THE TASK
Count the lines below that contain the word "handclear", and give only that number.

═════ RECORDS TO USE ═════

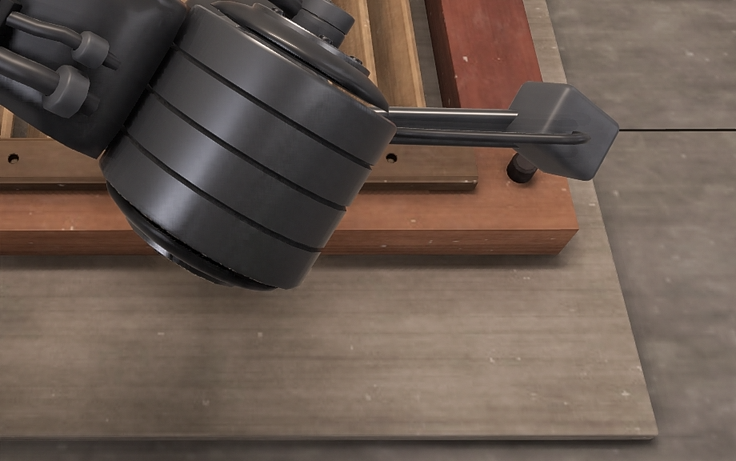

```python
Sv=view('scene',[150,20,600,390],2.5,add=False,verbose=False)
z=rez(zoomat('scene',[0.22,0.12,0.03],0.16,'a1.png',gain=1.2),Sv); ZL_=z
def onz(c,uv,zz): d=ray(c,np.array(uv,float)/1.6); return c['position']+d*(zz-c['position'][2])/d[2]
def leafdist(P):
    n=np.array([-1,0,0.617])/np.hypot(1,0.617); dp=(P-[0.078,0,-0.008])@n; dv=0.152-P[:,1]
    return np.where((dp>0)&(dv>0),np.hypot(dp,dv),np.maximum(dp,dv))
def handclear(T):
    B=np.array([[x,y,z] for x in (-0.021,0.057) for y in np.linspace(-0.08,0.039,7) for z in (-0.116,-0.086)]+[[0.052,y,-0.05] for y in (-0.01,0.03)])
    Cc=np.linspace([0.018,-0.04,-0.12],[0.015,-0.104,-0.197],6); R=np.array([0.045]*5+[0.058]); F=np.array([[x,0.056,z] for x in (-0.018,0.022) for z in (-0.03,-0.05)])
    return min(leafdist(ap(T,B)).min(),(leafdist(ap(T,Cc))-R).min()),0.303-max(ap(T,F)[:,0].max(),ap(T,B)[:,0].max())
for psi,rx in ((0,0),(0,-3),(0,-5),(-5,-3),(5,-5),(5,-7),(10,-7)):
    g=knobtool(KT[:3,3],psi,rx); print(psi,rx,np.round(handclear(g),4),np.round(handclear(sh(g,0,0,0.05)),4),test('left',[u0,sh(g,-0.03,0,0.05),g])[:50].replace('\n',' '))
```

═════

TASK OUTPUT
2